Être jeune et s’engager en politique, Jessica Lafleur en a aussi fait le pari et c’est dans le Reform Party que la jeune femme a choisi de croire. S’il est important de reconnaître le travail et la contribution des anciens dans le développement du pays, la jeunesse d’aujourd’hui, dit-elle, rêve d’autre chose. «Le pays s’essouffle et moi en tant que jeune, je me suis engagée parce que je veux apporter ma contribution afin de façonner ‘’enn nouvo l’île Maurice’’. On pense à tort que les partis extra-parlementaires n’ont pas l’étoffe alors que ce sont des professionnels en droit, en médecine, en finance, en agriculture, des travailleurs sociaux qui se battent quotidiennement pour le pays. Je crois en eux, en leurs compétences et en leur détermination à combattre un système qui ne fonctionne plus et qui ne répond plus aux aspirations de l’île Maurice de 2023. Un système dans lequel les jeunes ne se retrouvent plus, où les parents n’ont plus d’espoir pour l’avenir de leurs enfants, et les aînés s’inquiètent de plus en plus de ce qu’ils laisseront comme héritage à leurs générations futures.»

 

Aujourd’hui, poursuit-elle, les Mauriciens sont à un carrefour. «Ils sauront discerner entre des propositions concrètes et réalisables, comme les 80 réformes pour une meilleure île Maurice que propose l’alliance Reform Party –En Avant Moris, et les habituelles promesses électorales qui souvent ne sont pas honorées.

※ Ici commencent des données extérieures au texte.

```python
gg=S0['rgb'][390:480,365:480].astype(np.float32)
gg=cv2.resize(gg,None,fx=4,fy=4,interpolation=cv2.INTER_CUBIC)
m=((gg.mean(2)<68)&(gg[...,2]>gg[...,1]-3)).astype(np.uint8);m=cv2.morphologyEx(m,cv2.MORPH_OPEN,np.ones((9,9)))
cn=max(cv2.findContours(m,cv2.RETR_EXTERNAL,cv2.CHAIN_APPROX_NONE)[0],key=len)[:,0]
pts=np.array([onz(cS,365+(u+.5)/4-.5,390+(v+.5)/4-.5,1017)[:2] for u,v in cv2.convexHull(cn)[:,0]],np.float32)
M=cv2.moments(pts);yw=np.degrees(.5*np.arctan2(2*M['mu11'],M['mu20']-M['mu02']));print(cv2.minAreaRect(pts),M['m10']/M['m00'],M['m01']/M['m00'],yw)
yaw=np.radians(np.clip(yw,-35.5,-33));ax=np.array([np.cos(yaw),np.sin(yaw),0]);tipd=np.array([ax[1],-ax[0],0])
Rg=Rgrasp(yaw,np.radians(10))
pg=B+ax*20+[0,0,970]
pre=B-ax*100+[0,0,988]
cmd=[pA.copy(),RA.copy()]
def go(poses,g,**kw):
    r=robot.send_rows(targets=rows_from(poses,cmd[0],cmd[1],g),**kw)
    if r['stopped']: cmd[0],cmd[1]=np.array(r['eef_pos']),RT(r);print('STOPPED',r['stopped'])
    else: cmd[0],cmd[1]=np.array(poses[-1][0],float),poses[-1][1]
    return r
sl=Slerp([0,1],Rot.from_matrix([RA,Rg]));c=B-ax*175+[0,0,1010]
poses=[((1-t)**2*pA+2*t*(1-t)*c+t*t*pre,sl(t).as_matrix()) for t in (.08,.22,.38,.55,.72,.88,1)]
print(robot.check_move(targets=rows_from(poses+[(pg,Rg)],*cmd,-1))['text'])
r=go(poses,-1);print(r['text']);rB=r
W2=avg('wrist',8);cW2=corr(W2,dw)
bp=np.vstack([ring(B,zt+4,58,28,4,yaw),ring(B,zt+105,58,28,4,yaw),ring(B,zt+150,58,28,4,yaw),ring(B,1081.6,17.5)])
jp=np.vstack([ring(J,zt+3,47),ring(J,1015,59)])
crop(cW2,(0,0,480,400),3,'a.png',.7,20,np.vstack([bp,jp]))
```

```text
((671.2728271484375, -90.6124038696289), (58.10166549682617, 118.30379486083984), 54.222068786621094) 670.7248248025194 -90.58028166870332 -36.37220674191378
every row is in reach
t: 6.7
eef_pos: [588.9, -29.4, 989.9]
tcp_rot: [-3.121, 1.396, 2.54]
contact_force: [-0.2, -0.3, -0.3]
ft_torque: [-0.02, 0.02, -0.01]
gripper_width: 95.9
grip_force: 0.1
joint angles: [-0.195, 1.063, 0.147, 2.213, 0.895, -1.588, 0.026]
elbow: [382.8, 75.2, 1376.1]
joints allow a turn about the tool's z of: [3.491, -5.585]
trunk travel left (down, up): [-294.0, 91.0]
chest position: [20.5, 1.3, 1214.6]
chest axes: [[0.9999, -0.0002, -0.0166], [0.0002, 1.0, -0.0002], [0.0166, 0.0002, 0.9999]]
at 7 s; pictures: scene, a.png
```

Personnellement, j’ai vu en mon leader, Roshi Bhadain, quelqu’un de vrai, un patriote, déterminé à œuvrer pour le bien-être de son pays à travers les 80 réformes. Je partage sa vision pour redonner vie à mon pays, tant sur le plan politique, économique que social.» Convaincue de représenter cette alternative et ce souffle nouveau, Jessica Lafleur est sûre que les Mauriciens sauront prendre la bonne décision lors des prochaines législatives pour le bien du pays et de la population.